INPS messaggio 30 luglio 2013, n. 12242

Come precisato con circolare n. 109 del 18 luglio 2013, l’Italia ha ratificato, con legge n. 17 del 29 febbraio 2012 (Gazzetta Ufficiale n. 52 del 2 marzo 2012, suppl. ord. n. 42), il Trattato di adesione della Croazia all’Unione europea.
Il Trattato, stipulato il 9 dicembre 2011 a Bruxelles e pubblicato nella Gazzetta Ufficiale dell’Unione europea del 24 aprile 2012, n.
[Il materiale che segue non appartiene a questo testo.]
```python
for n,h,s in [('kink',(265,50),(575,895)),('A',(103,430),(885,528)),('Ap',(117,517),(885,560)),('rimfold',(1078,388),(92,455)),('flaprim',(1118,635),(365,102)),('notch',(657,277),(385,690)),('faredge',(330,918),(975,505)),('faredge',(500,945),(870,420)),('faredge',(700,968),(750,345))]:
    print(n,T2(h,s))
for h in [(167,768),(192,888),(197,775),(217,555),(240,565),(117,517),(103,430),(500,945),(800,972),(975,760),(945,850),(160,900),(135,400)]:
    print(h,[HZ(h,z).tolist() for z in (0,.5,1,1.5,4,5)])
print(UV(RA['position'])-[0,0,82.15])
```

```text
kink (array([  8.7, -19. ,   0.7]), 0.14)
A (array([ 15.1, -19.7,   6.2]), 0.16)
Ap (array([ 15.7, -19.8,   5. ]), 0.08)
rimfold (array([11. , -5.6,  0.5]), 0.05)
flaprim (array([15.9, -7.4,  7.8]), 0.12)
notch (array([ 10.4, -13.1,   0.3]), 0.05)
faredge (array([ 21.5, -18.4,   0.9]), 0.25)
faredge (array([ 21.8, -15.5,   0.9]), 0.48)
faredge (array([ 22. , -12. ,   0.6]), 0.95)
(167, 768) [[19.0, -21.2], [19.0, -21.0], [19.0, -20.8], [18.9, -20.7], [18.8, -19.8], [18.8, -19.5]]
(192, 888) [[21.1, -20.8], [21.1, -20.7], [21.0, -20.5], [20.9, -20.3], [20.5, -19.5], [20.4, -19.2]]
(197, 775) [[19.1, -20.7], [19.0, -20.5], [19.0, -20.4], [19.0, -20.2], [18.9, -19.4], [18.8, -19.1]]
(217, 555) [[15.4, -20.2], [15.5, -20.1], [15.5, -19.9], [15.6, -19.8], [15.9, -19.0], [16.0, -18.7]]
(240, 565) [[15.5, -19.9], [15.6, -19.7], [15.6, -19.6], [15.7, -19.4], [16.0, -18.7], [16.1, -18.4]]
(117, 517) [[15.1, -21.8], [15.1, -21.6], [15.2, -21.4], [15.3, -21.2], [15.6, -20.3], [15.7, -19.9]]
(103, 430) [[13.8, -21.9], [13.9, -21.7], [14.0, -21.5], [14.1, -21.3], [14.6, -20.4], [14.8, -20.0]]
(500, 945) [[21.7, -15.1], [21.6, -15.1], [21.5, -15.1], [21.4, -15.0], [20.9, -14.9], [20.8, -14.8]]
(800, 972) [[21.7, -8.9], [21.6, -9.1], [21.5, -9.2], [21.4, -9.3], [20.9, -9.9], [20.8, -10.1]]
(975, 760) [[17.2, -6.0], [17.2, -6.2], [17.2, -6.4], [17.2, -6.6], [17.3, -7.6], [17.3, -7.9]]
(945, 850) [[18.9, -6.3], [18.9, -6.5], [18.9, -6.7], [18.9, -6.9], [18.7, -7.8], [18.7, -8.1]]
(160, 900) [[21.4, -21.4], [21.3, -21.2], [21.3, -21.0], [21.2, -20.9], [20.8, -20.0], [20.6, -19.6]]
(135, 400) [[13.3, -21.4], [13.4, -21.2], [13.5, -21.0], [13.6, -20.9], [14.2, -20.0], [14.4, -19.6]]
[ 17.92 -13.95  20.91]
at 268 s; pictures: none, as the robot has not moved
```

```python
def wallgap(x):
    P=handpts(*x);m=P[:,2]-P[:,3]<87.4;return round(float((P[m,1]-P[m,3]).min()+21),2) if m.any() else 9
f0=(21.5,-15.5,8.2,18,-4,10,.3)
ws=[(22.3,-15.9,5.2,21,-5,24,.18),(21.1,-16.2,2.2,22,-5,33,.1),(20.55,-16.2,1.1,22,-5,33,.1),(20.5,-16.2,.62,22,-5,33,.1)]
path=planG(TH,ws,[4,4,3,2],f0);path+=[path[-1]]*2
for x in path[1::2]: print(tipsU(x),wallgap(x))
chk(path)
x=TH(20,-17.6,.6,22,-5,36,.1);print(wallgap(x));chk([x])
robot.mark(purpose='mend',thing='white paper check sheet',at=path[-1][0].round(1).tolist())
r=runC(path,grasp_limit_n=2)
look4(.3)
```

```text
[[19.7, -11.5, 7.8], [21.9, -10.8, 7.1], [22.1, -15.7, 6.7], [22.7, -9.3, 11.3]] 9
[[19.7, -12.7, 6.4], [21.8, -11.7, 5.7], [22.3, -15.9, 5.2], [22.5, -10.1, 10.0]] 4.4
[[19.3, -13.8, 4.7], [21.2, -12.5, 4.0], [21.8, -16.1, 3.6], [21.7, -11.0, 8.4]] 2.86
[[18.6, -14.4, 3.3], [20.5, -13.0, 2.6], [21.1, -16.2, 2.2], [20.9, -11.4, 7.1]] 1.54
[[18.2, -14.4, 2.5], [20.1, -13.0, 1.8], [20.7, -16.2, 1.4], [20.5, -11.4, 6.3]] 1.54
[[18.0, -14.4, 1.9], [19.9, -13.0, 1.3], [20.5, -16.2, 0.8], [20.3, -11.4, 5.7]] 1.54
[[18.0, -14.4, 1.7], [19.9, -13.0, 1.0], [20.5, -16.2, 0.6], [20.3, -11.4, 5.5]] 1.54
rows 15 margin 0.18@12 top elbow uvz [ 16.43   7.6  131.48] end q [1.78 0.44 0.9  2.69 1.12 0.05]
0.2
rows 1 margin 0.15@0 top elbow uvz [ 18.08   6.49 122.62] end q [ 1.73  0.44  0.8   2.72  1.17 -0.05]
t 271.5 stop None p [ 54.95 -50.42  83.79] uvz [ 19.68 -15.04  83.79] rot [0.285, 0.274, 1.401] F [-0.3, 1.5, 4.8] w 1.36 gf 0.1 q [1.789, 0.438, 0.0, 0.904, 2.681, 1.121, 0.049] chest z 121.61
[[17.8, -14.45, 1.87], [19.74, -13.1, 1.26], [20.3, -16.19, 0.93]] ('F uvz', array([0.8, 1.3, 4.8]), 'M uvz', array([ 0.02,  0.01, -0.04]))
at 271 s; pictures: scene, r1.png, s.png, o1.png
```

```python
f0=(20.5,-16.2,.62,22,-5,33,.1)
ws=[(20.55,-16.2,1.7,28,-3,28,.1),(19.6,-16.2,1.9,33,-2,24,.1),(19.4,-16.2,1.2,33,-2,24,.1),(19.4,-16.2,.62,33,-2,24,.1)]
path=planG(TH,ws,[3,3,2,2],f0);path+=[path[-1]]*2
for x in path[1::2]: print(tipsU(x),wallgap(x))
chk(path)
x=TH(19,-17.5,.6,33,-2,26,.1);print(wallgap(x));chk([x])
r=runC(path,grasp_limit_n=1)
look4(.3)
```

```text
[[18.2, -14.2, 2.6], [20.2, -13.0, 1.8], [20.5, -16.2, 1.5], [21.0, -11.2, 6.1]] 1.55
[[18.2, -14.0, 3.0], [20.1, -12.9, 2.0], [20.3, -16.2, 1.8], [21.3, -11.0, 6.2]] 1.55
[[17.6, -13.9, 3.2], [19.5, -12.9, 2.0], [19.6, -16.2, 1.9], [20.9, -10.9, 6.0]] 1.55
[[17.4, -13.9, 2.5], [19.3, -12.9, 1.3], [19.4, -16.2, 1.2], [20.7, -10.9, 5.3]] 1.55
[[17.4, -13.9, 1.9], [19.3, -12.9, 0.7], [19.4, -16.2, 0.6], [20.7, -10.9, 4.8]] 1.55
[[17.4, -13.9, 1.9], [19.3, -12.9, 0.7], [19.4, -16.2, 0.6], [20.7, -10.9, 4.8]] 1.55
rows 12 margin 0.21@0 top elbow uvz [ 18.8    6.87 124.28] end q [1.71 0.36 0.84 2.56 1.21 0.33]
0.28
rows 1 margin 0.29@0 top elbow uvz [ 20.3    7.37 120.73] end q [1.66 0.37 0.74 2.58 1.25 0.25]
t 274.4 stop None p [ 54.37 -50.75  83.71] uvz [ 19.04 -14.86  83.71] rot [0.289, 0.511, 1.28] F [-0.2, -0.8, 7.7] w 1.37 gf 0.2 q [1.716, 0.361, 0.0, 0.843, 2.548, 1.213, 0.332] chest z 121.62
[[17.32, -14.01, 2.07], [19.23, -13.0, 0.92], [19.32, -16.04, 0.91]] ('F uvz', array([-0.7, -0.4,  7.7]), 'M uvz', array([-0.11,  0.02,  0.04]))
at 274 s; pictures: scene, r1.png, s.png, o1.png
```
L 112, è in vigore dal 1° luglio 2013. Pertanto, a decorrere dalla predetta data, i regolamenti comunitari n. 883/2004 e n. 987/2009, nonché il regolamento UE n. 1231/2010, si applicano anche alla Croazia e sostituiscono la Convenzione di sicurezza sociale tra l’Italia e la Croazia del 27 giugno 1997 e il relativo accordo amministrativo del 12 settembre 2002, in vigore dal 1° novembre 2003.
Conseguentemente, dal 1° luglio 2013, le decisioni e le raccomandazioni adottate dalla Commissione amministrativa per il coordinamento dei sistemi di sicurezza sociale, come pure le disposizioni contenute nelle circolari e messaggi emanati dall’Istituto in relazione all’applicazione dei regolamenti sopracitati, sono applicabili anche nei rapporti con il predetto Stato.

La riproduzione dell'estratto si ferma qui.